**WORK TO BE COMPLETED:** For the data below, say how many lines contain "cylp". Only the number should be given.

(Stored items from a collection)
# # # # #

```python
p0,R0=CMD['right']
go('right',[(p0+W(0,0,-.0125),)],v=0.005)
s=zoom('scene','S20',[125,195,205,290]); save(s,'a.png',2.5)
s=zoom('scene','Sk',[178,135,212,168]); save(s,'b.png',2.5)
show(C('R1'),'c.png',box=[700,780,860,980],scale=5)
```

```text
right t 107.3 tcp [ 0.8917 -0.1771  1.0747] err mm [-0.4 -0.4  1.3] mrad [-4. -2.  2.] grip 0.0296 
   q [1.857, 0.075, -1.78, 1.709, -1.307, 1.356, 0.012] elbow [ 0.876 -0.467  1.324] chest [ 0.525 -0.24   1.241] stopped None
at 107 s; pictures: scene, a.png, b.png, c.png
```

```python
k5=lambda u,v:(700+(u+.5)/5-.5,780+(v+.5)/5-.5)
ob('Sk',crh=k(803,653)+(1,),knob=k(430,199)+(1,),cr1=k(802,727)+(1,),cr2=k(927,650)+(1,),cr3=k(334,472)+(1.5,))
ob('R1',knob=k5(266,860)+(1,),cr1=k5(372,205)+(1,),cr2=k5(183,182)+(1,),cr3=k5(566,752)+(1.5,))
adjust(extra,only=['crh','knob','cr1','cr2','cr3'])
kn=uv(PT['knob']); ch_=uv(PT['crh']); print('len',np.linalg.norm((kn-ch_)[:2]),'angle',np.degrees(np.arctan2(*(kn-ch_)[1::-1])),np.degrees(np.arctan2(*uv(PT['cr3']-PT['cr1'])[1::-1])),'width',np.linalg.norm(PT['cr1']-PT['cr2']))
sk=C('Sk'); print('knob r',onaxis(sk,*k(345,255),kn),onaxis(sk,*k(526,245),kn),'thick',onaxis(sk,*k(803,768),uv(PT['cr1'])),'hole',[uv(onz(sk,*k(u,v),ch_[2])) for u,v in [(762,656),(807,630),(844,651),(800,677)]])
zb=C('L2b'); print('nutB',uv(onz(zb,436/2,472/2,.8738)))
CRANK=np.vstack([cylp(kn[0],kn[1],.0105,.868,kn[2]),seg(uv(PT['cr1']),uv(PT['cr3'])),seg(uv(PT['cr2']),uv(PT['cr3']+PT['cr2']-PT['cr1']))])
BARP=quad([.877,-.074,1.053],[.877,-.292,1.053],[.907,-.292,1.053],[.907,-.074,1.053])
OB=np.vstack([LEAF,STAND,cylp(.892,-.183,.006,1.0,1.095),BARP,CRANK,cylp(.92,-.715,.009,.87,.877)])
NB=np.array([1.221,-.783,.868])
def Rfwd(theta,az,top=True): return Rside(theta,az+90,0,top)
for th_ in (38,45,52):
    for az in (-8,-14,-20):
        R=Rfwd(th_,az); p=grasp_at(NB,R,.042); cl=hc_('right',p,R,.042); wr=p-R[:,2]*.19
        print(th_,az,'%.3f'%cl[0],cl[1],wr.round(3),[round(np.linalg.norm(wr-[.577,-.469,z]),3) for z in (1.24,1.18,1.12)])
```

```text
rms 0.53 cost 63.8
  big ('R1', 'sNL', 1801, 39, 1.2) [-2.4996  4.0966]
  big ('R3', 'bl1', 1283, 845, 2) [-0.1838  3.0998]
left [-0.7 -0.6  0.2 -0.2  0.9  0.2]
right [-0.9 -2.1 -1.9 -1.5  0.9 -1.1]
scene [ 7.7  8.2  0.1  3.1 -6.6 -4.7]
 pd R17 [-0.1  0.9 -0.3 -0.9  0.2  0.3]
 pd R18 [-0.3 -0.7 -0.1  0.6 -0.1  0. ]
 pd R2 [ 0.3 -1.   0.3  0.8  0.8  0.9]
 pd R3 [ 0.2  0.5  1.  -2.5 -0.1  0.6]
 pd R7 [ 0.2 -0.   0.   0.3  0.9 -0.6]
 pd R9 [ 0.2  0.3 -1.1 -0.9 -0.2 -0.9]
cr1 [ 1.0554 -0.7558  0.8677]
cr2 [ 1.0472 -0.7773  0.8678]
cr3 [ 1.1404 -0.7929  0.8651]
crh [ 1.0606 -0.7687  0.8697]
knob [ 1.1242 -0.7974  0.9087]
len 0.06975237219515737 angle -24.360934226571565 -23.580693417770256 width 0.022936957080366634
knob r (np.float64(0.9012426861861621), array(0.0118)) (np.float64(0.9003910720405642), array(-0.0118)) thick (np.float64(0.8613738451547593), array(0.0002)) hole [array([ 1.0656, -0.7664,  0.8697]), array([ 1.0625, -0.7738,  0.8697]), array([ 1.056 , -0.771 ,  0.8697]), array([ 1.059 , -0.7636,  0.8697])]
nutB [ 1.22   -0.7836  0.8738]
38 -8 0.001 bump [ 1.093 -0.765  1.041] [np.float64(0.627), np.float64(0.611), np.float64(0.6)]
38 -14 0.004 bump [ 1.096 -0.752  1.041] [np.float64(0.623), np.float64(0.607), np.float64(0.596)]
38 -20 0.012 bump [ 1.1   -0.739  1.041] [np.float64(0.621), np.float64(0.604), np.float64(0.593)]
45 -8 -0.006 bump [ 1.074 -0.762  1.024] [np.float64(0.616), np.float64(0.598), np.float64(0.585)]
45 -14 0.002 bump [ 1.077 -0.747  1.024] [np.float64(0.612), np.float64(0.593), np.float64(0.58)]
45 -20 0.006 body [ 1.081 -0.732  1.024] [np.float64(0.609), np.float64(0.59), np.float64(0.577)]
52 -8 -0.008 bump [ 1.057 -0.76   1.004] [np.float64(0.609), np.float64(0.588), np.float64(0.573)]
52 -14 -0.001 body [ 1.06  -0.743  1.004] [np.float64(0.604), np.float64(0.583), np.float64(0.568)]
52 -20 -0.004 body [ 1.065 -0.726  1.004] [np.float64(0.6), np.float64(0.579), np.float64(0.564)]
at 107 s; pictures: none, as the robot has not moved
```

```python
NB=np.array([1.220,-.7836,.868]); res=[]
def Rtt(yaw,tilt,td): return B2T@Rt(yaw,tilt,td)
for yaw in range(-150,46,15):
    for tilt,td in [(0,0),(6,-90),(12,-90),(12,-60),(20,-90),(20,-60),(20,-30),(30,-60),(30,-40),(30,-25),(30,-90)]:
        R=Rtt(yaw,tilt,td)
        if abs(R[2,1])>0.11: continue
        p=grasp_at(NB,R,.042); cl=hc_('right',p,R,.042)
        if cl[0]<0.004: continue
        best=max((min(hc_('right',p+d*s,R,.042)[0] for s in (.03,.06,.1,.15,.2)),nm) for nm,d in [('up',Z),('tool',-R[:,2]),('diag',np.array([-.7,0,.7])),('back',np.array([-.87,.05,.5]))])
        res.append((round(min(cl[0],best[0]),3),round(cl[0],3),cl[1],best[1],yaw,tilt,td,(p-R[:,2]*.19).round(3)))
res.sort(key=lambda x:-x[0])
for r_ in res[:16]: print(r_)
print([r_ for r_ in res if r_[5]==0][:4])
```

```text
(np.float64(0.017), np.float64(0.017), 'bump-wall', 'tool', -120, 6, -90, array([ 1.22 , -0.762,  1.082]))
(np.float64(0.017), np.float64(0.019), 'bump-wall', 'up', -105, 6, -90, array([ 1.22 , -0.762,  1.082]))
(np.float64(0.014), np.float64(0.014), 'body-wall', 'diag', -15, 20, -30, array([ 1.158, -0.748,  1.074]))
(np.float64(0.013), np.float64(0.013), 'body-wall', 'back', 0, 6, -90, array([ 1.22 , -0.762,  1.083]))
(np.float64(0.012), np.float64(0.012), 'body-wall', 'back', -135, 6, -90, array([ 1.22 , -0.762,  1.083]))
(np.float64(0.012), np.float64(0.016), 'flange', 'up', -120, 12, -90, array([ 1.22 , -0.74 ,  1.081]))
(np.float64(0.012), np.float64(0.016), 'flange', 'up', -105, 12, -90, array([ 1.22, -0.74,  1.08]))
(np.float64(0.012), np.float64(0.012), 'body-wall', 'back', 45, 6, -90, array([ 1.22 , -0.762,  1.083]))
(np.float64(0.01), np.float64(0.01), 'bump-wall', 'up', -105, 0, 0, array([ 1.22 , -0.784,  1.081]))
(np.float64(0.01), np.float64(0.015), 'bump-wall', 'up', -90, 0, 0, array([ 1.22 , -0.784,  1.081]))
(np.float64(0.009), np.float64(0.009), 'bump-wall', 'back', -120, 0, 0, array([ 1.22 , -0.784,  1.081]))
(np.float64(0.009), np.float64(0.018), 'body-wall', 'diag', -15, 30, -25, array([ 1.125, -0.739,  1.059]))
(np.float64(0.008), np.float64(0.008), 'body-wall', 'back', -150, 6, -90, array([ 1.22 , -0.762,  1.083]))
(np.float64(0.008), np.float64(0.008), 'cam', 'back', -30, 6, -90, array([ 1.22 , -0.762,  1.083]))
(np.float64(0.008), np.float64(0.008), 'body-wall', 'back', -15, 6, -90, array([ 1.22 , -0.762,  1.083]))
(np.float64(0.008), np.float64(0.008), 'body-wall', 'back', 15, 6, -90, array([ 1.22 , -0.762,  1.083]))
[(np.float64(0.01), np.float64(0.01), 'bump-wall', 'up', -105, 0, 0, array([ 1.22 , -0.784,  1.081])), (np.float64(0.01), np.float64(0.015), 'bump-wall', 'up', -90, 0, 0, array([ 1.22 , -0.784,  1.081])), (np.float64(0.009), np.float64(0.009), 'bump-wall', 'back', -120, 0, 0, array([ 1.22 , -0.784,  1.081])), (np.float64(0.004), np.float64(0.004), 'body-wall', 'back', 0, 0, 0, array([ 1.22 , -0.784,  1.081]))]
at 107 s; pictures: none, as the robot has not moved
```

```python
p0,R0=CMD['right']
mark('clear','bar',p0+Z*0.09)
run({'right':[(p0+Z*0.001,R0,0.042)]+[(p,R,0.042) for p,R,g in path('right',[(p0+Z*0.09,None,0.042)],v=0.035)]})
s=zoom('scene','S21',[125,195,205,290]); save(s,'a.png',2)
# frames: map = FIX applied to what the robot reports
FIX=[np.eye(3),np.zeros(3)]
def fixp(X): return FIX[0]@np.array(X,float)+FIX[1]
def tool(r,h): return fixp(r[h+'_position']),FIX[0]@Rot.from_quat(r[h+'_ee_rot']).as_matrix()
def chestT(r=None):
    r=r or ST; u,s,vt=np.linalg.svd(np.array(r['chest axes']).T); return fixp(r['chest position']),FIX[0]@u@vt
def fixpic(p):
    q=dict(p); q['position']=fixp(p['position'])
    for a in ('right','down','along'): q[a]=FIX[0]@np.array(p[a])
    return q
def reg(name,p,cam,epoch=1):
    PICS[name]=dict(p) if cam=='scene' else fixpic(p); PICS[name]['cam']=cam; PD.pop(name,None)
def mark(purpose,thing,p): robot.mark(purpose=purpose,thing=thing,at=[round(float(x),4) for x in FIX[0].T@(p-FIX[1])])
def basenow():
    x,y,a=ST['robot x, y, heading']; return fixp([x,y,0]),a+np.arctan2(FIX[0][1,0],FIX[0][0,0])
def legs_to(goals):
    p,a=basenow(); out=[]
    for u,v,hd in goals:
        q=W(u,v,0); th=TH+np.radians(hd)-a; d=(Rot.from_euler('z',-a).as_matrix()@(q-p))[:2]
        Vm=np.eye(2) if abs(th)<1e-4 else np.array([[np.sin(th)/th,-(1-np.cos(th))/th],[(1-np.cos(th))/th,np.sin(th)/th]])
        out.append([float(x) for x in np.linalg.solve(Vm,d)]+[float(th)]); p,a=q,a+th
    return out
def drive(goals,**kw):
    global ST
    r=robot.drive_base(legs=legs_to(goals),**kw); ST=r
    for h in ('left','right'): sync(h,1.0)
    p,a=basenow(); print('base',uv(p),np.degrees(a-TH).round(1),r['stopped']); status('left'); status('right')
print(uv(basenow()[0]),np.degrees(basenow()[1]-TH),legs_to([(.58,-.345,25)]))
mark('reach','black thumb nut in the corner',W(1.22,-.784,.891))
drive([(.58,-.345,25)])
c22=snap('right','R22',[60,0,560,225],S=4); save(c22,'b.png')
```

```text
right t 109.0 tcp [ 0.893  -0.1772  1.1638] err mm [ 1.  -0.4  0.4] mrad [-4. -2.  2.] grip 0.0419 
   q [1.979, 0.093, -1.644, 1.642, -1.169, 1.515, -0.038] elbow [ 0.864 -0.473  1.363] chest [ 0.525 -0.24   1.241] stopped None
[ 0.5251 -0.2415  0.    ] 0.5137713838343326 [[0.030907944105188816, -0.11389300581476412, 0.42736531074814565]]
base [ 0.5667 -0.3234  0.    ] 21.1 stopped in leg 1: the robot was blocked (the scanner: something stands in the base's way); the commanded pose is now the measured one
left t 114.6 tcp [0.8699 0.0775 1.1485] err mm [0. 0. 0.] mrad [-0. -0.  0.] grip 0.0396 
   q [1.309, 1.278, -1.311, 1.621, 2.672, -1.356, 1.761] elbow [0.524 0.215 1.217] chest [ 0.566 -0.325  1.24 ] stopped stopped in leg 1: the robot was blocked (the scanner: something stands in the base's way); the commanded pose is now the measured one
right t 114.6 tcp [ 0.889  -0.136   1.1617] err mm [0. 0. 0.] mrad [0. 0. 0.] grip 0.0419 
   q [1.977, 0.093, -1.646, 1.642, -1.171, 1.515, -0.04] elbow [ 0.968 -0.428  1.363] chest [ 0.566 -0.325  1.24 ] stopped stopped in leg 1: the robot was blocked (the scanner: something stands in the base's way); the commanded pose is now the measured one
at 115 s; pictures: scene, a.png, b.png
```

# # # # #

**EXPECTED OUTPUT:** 2